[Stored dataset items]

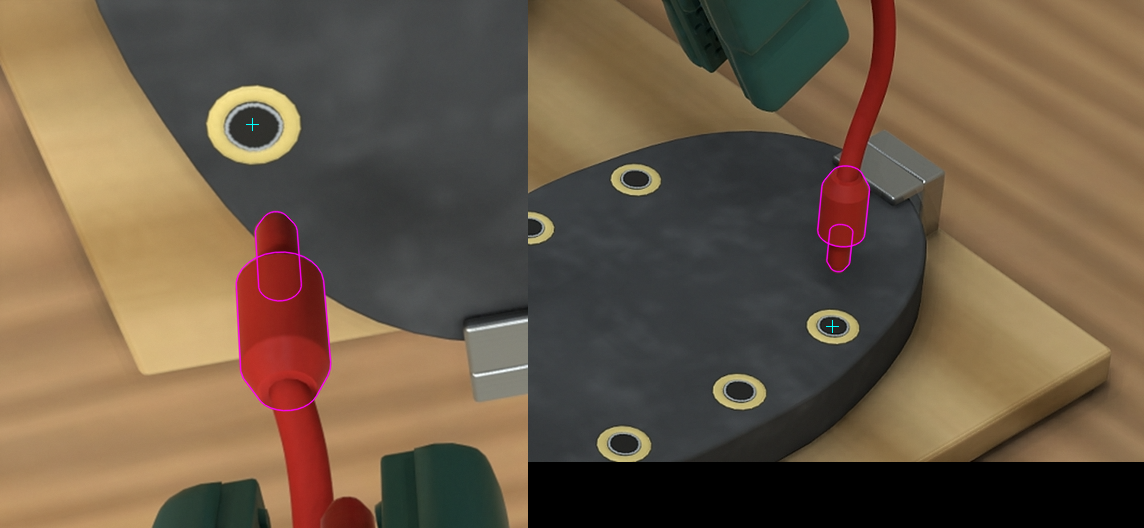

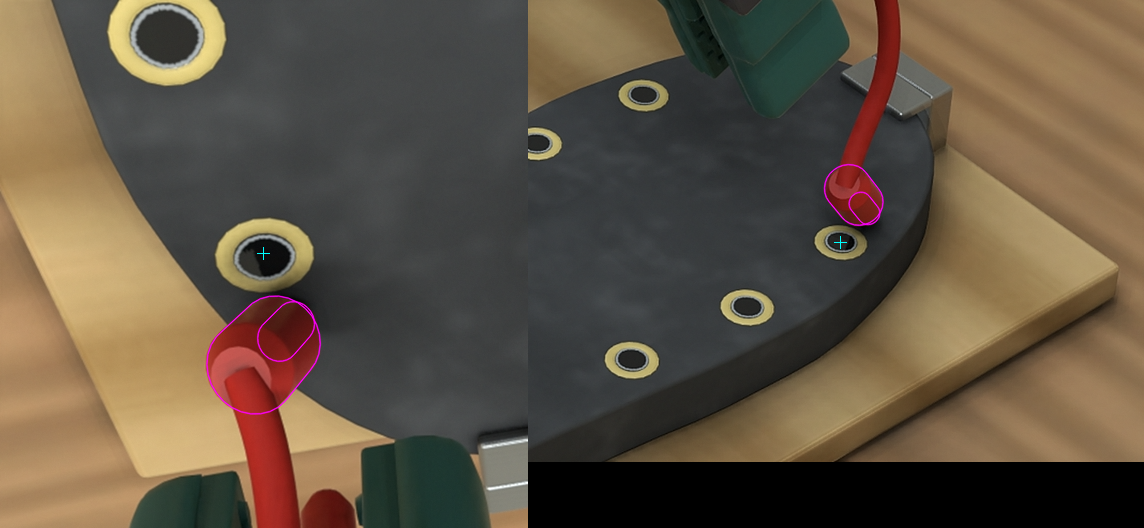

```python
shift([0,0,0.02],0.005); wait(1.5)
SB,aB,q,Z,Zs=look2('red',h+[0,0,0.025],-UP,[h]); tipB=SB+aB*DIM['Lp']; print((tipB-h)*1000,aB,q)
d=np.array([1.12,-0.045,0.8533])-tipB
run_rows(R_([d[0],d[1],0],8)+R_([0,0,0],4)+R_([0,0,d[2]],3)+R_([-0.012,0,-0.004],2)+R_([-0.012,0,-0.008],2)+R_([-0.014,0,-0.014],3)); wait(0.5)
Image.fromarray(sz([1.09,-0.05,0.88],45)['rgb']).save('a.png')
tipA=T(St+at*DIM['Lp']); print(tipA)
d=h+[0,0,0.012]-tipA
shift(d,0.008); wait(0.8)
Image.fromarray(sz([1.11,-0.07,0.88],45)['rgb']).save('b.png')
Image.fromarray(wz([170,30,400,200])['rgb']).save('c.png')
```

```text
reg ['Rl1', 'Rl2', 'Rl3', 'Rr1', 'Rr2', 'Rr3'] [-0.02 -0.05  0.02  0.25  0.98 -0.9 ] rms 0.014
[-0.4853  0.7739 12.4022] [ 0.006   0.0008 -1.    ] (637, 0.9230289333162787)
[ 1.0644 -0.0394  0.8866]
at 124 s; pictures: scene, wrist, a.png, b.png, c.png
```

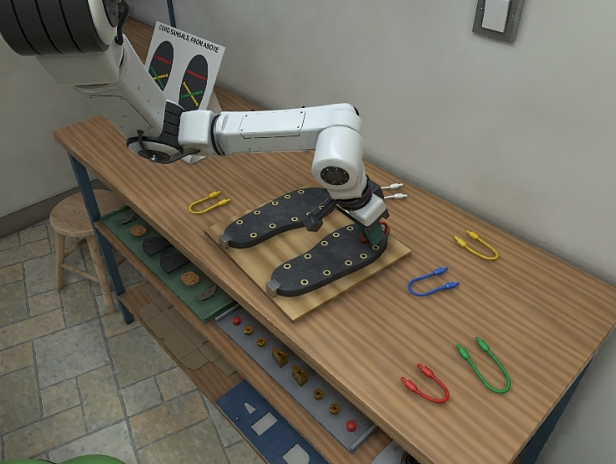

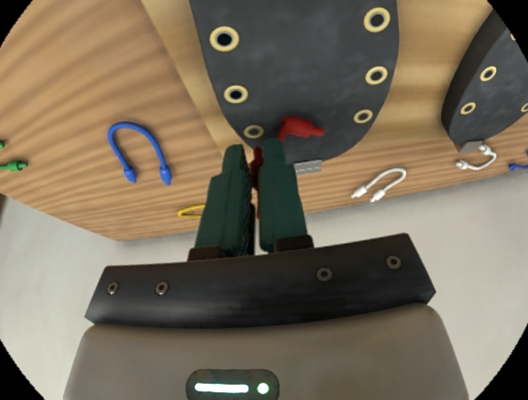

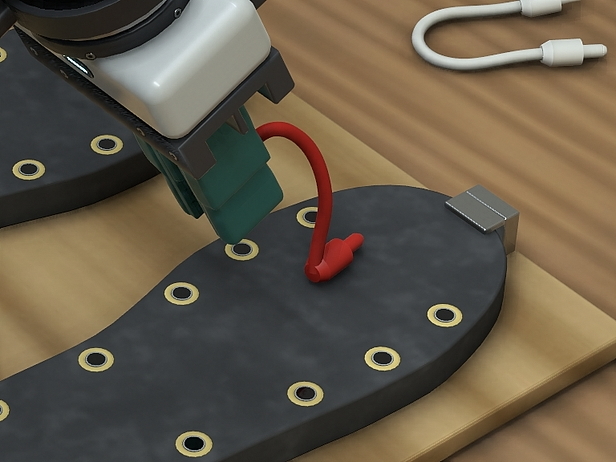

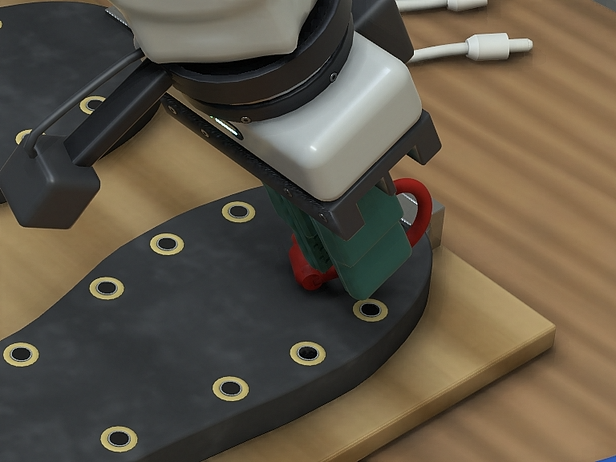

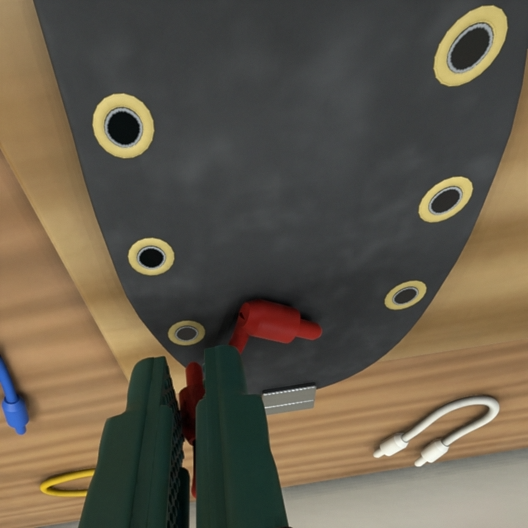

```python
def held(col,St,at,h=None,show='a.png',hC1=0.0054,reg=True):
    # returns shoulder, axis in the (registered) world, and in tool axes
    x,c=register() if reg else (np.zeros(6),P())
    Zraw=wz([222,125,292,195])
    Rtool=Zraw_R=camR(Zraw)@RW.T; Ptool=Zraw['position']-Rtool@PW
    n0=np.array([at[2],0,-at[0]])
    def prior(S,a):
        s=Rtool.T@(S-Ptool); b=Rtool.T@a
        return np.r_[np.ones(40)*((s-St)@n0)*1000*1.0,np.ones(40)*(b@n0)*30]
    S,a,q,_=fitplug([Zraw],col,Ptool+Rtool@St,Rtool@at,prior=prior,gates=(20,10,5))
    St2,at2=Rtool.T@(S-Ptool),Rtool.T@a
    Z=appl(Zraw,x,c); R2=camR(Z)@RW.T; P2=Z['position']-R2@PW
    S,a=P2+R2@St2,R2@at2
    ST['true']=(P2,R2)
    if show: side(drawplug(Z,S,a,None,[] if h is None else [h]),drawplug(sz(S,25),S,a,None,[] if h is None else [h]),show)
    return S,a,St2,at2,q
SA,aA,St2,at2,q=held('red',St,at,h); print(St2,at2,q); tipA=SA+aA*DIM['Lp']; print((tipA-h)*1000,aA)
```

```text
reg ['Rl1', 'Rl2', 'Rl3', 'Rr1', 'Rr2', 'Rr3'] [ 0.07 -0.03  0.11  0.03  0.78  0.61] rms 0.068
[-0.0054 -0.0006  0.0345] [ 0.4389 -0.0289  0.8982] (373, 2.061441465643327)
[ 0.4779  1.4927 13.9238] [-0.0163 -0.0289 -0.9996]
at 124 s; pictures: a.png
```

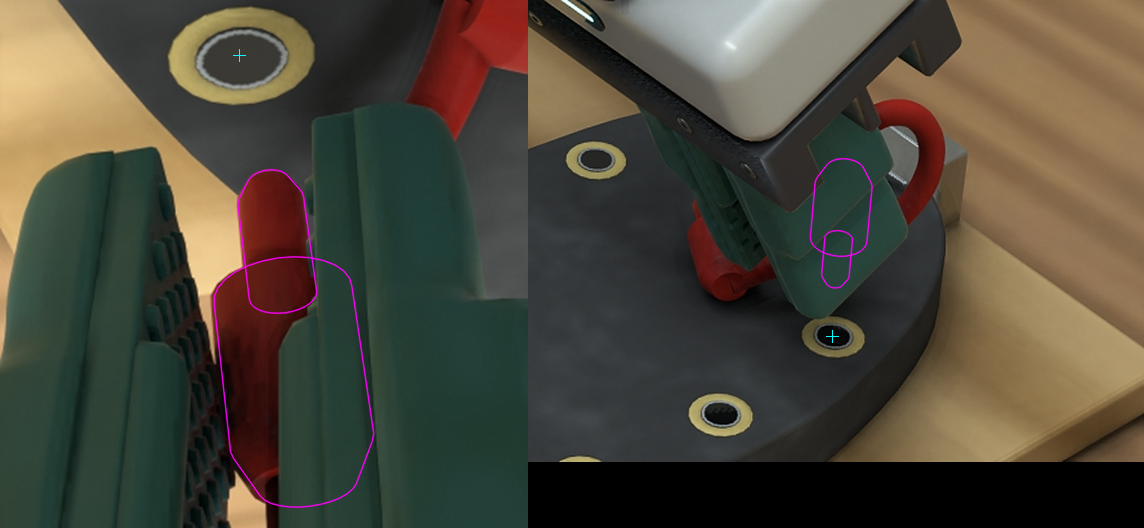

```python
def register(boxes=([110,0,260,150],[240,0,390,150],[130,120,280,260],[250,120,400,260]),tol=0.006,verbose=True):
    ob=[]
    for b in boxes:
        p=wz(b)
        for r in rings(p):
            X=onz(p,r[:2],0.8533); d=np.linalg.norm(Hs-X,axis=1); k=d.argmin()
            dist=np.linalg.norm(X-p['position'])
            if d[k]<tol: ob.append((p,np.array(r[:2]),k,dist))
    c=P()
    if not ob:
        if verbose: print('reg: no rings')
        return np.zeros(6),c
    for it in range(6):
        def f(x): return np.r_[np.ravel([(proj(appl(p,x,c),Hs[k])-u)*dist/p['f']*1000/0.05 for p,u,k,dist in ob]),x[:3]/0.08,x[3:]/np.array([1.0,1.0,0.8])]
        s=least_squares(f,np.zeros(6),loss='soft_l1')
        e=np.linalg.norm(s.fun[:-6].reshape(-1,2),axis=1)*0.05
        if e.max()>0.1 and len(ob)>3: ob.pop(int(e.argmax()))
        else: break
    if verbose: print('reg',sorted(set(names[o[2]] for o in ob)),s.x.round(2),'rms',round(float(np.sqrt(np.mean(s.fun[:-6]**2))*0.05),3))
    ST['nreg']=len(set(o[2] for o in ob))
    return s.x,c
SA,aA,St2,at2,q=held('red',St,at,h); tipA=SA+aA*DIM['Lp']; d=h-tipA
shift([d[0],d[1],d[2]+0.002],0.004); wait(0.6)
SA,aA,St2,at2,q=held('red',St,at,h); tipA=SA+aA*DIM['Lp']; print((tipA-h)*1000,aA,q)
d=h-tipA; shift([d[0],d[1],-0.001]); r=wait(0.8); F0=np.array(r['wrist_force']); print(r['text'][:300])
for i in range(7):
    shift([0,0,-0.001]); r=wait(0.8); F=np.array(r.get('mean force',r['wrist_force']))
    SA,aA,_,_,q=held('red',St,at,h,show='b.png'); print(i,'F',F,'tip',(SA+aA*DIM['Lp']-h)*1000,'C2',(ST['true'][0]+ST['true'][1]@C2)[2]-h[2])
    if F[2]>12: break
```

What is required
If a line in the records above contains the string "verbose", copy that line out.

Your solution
def register(boxes=([110,0,260,150],[240,0,390,150],[130,120,280,260],[250,120,400,260]),tol=0.006,verbose=True):
        if verbose: print('reg: no rings')
    if verbose: print('reg',sorted(set(names[o[2]] for o in ob)),s.x.round(2),'rms',round(float(np.sqrt(np.mean(s.fun[:-6]**2))*0.05),3))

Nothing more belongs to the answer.